- Directed by: Mohan Shankar
- Written by: Mohan Shankar
- Produced by: Mohan Shankar
- Starring: Mohan Shankar
- Cinematography: D Prasad Babu
- Music by: Layendra Kokila
- Release date: 17 April 2015;
- Country: India
- Language: Kannada

= Male Nilluvavarege =

2015 Kannada-language Indian film

Male Nilluvavarege (transl. 'Until the rain stops') is a 2015 Indian Kannada film directed by Mohan Shankar and starring himself. The movie is based on a Kannada play by L.N.Sudheendra which was an adaptation of the 1960 English play The Deadly Game which in turn was based on the 1956 German novel A Dangerous Game by Swiss writer Friedrich Dürrenmatt.

== Cast ==
- Mohan Shankar as Mohan
- Kavitha Bohra as Isha
- H. G. Dattatreya as Peter
- Sharath Lohitashwa as Rachaiah
- Srinivas Prabhu as Ramaiah
- Kari Subbu as Pandu
- M. N. Lakshmi Devi
- Bhumika
- Soujanya

== Reception ==
A critic from The Times of India wrote that "It’s a one-man show by Mohan who plays his role to perfection.
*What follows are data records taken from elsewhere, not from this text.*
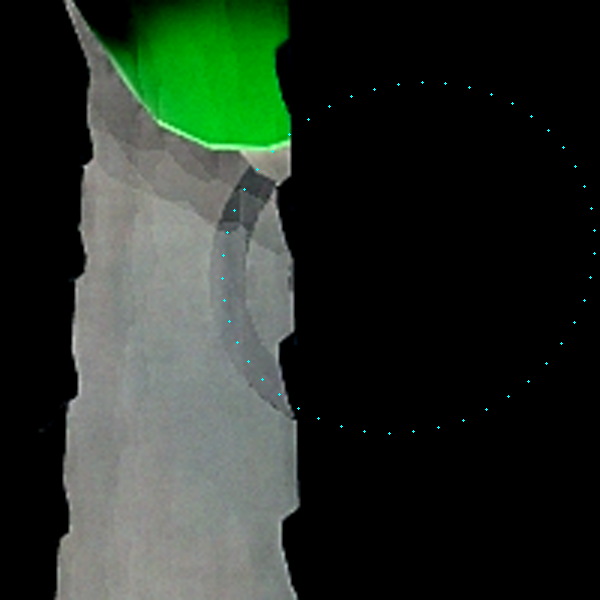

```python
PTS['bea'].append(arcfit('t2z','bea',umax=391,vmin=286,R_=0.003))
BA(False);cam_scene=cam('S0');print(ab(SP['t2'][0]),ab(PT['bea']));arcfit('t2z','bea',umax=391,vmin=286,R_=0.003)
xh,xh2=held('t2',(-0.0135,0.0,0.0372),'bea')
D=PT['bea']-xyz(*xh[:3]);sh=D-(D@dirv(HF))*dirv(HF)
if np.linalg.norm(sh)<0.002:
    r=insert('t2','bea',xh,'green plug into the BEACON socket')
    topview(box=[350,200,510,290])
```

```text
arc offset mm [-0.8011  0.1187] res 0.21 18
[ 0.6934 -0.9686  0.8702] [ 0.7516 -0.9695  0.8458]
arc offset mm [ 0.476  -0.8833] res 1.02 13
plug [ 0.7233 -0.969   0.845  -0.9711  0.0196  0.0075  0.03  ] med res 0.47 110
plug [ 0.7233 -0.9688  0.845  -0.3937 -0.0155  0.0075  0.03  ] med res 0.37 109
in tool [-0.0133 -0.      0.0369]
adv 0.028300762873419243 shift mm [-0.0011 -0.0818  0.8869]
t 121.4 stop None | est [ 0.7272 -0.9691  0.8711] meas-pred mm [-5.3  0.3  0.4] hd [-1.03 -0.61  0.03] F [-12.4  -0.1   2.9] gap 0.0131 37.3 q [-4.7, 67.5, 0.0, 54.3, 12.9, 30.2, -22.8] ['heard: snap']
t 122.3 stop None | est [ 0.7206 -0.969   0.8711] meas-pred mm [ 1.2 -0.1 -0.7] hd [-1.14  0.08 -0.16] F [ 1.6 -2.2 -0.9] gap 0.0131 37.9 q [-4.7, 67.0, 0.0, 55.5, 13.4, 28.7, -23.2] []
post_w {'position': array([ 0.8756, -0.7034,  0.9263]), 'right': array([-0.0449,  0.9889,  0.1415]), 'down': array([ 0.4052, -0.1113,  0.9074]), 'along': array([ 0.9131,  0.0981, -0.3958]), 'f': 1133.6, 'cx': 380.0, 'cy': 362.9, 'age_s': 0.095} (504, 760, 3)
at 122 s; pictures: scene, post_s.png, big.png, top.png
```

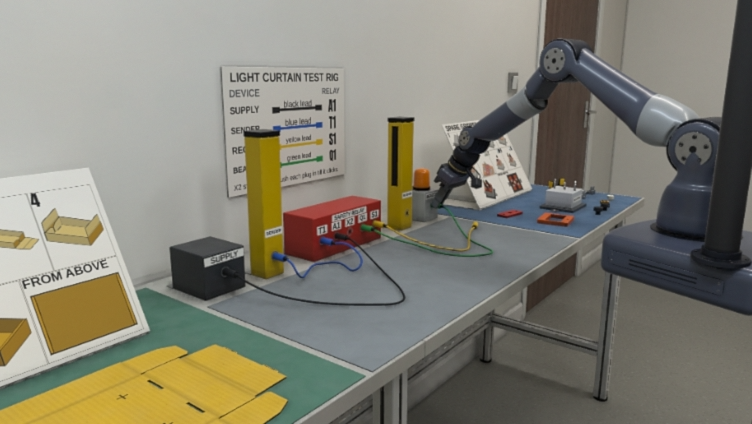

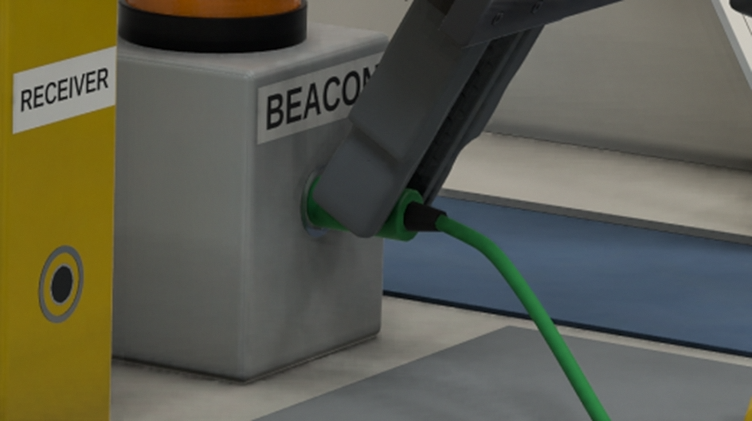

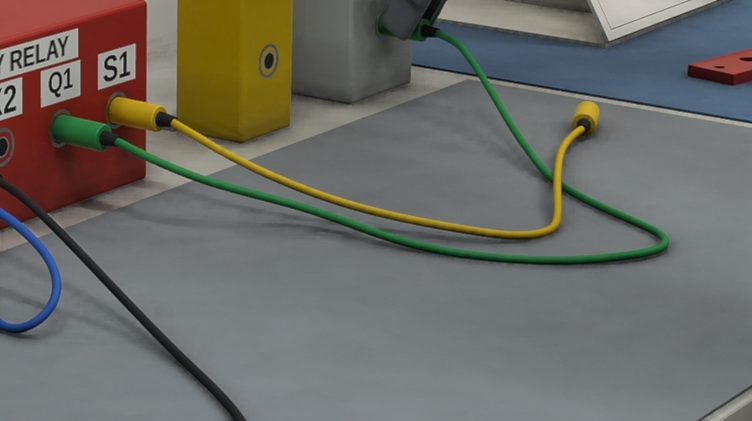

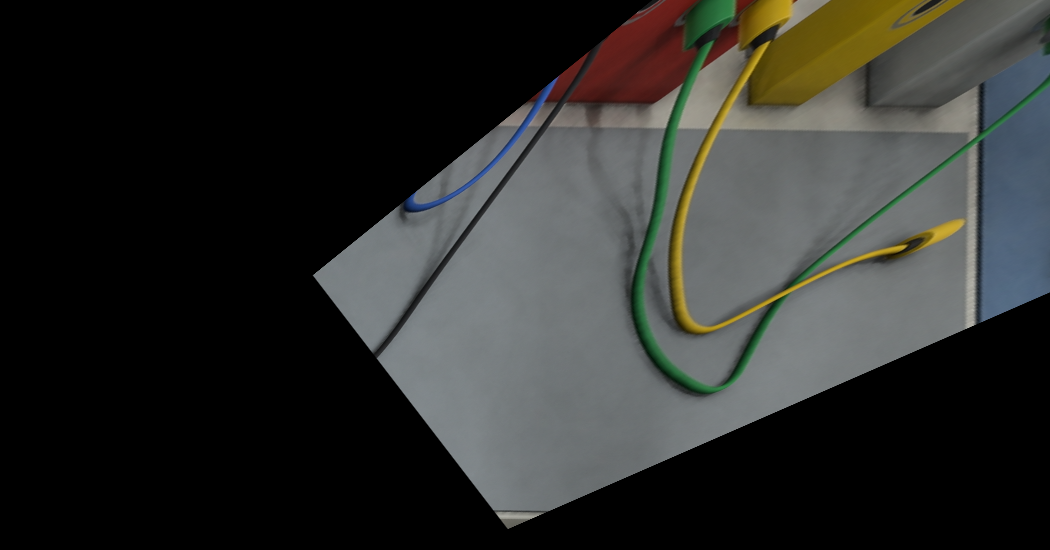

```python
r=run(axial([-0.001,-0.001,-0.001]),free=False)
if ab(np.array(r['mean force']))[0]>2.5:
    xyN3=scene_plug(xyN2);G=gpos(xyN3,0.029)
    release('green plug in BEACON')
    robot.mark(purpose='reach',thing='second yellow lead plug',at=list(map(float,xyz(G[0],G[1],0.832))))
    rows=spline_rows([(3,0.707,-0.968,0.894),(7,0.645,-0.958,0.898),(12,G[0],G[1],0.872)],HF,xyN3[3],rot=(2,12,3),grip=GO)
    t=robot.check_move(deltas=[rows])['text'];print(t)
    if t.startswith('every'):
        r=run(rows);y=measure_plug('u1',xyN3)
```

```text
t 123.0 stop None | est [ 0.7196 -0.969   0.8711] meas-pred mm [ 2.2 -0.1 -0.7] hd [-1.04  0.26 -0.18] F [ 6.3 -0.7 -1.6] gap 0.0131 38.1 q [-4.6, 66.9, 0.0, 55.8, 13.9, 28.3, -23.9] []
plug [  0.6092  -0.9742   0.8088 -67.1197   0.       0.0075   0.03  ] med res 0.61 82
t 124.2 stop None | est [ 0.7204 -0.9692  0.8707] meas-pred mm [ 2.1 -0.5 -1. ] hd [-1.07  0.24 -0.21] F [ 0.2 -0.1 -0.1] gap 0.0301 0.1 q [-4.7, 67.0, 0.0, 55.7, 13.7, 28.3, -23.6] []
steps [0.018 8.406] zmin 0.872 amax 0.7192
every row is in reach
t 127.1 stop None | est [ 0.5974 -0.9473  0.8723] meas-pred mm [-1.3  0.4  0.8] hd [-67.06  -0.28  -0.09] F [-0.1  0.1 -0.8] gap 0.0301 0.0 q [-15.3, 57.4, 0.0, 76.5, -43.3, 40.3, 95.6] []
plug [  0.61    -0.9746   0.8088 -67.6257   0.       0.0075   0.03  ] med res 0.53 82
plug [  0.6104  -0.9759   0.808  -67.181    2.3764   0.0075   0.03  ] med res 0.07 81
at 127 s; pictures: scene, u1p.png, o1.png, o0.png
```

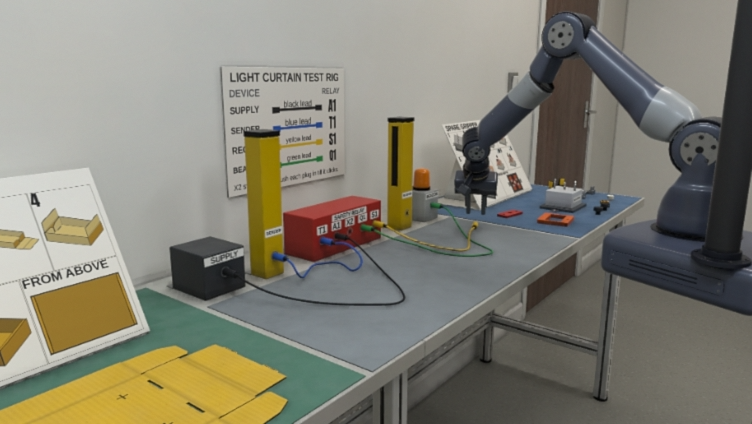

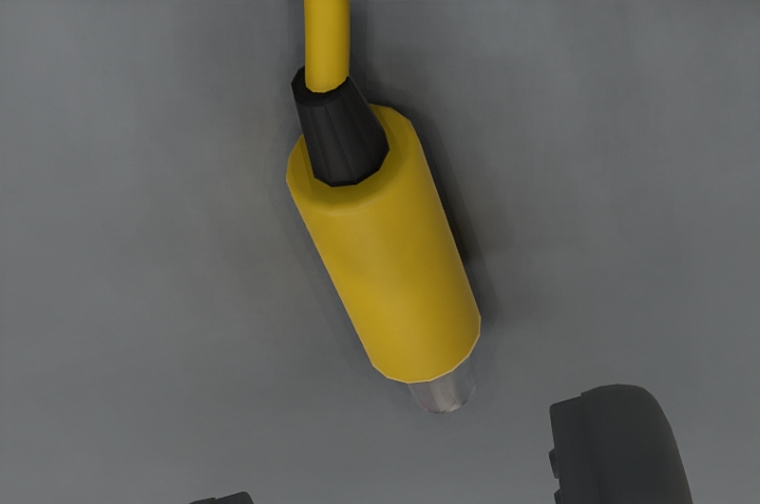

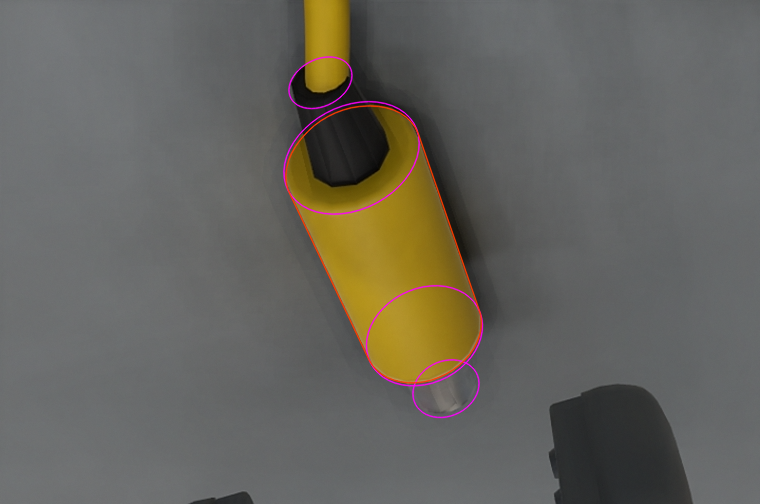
Dattatreya, Sharath Lohithahwa, Kari Subbu and Srinivasa Prabhu have done their bit". A critic from The Hindu opined that "The audience needs to have lot of patience to watch Male Nilluvavarege, with a tag line Beware of Rain, as it is dialogue driven thriller drama woven around an incident that takes place in one night".